I want to find the ACVF of both $X_t$ and $Z_t$, but I am a little bit confused.
Say for $X_t$
$$\gamma(h) = COV(0.5X_{t-1} + Z_t, 0.5X_{t-1+h} + Z_{t+h}$$
$ = 0.5^2COV(X_{t-1},X_{t-1+h}) + 0.5COV(X_{t-1},Z_{t+h}) + 0.5COV(Z_{t},X_{t-1+h}) + COV(Z_{t},Z_{t+h}) $then for say $h =-1$ could I still say that the
$0.5^2 COV(X_{t-1},Z_{t+h}) = 0.5 \sigma$ ? Or is there a difference because of the differing $X $ and $Z$ terms? How do I actually find the Covariance between X and Z, given that I only know the variance of Z?
Is it unmathematical to say since X = Two different values of Z, it will have the same variance?

 

[Siron]

First, the only information you have is $\{X_t: t \geq 0\}$ is a stochastic process, defined as $\forall t \geq 0: X_t = 0.5 X_{t-1}+Z_t$ where $Z_t \sim WN(0, \sigma^2)$. Am I right here? Is there no further information about $\{X_t: t \geq 0\}$?

Second, your calculation of the ACVF looks fine. Now, can you show how to compute a covariance?

then for say $h =-1$ could I still say that the
$0.5^2 COV(X_{t-1},Z_{t+h}) = 0.5 \sigma$ ?

What's your argument here?

 

[nacho-man]

First, the only information you have is $\{X_t: t \geq 0\}$ is a stochastic process, defined as $\forall t \geq 0: X_t = 0.5 X_{t-1}+Z_t$ where $Z_t \sim WN(0, \sigma^2)$. Am I right here? Is there no further information about $\{X_t: t \geq 0\}$?

Second, your calculation of the ACVF looks fine. Now, can you show how to compute a covariance?


What's your argument here?

Yup, there is no further information about $X$. And this is what I was confused about.

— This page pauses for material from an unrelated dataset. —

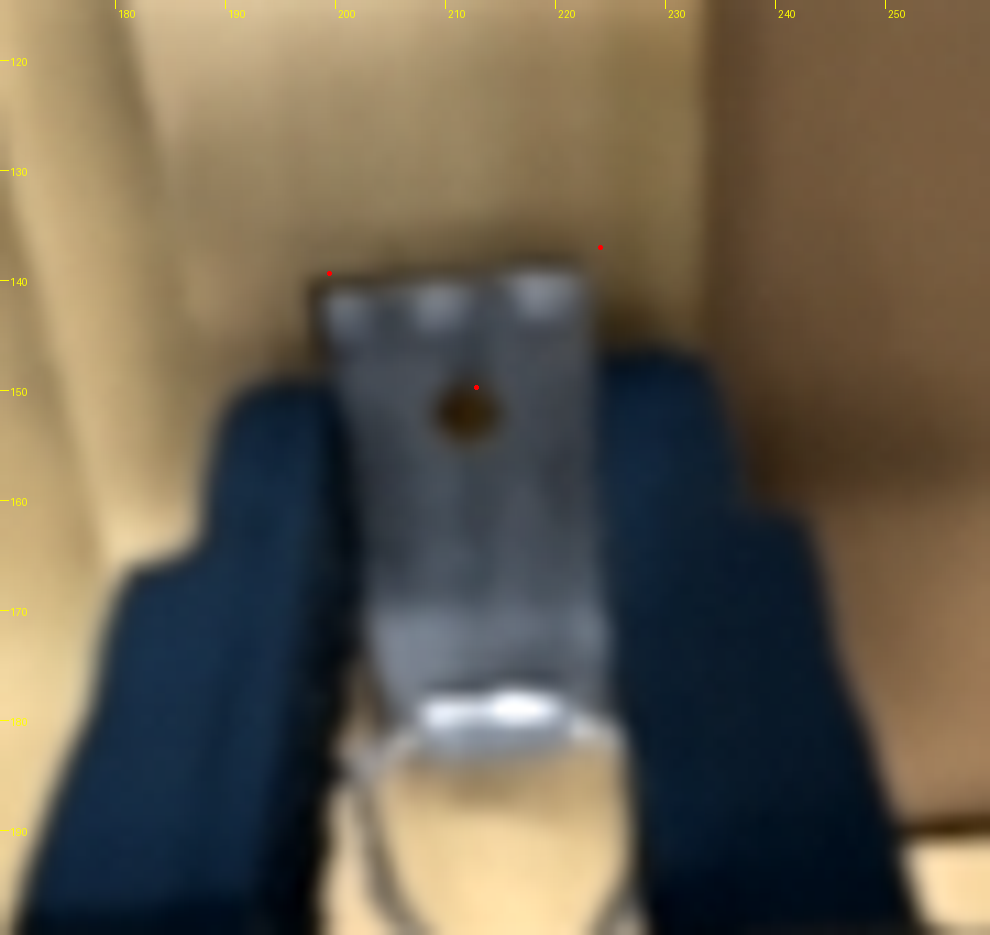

Since $X$ is valued in terms of $Z$ but at different time steps, would it also have the same Covariance as $Z$?

Otherwise, how would I determine the Covariance.

 

[Siron]

In my opinion:

the only things we can conclude are the following:
1. Since $Z_t \sim WN(0, \sigma^2)$ we can compute $\mbox{cov}[Z_t,Z_s], \forall s,t$.
2. To compute $\mbox{cov}[X_t,Z_t]$:
$$\mbox{cov}[X_t,Z_t]=\mbox{cov}[0.5 X_{t-1}+Z_t,Z_t]= 0.5 \mbox{cov}[X_{t-1},Z_t]+\mbox{cov}[Z_t,Z_t]$$

and ofcourse $\mbox{cov}[Z_t,Z_t]$ can be computed. The problem is that $X_t$ is a stochastic process where each $X_t$ is defined in function of $X_{t-1}$ and $Z_t$. So if we have no information about any of the $X_t$ then we can't get any concrete results.

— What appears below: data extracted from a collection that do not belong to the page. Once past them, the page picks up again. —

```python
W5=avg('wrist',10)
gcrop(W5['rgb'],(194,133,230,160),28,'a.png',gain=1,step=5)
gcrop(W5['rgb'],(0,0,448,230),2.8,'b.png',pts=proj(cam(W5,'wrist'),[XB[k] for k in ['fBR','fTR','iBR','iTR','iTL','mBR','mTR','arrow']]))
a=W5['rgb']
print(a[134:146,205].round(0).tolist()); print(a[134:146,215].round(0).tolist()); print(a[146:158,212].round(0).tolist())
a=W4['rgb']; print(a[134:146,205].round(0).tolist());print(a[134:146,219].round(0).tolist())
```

Ps: where did you get this exercice?

 

[nacho-man]

In my opinion:

the only things we can conclude are the following:
1. Since $Z_t \sim WN(0, \sigma^2)$ we can compute $\mbox{cov}[Z_t,Z_s], \forall s,t$.
2. To compute $\mbox{cov}[X_t,Z_t]$:
$$\mbox{cov}[X_t,Z_t]=\mbox{cov}[0.5 X_{t-1}+Z_t,Z_t]= 0.5 \mbox{cov}[X_{t-1},Z_t]+\mbox{cov}[Z_t,Z_t]$$

and ofcourse $\mbox{cov}[Z_t,Z_t]$ can be computed. The problem is that $X_t$ is a stochastic process where each $X_t$ is defined in function of $X_{t-1}$ and $Z_t$. So if we have no information about any of the $X_t$ then we can't get any concrete results.

Ps: where did you get this exercice?

It was from a lecture slide. Professor has a habit of chucking a few questions from lecture slides into the exam, so I thought it'd be best if I had a concrete answer to it. He's gone away for now so I can't get into contact with him!

Is there any way to conclude that since $Z_t$ is White noise, ie IID that $Cov(X_t,Z_t) = 0$ ? I think that is the likely answer here anyway.

 

[Siron]

It was from a lecture slide. Professor has a habit of chucking a few questions from lecture slides into the exam, so I thought it'd be best if I had a concrete answer to it. He's gone away for now so I can't get into contact with him!

Is there any way to conclude that since $Z_t$ is White noise, ie IID that $Cov(X_t,Z_t) = 0$ ? I think that is the likely answer here anyway.

Maybe that'll clear some things up, but I'm not familiar with the concept White noise.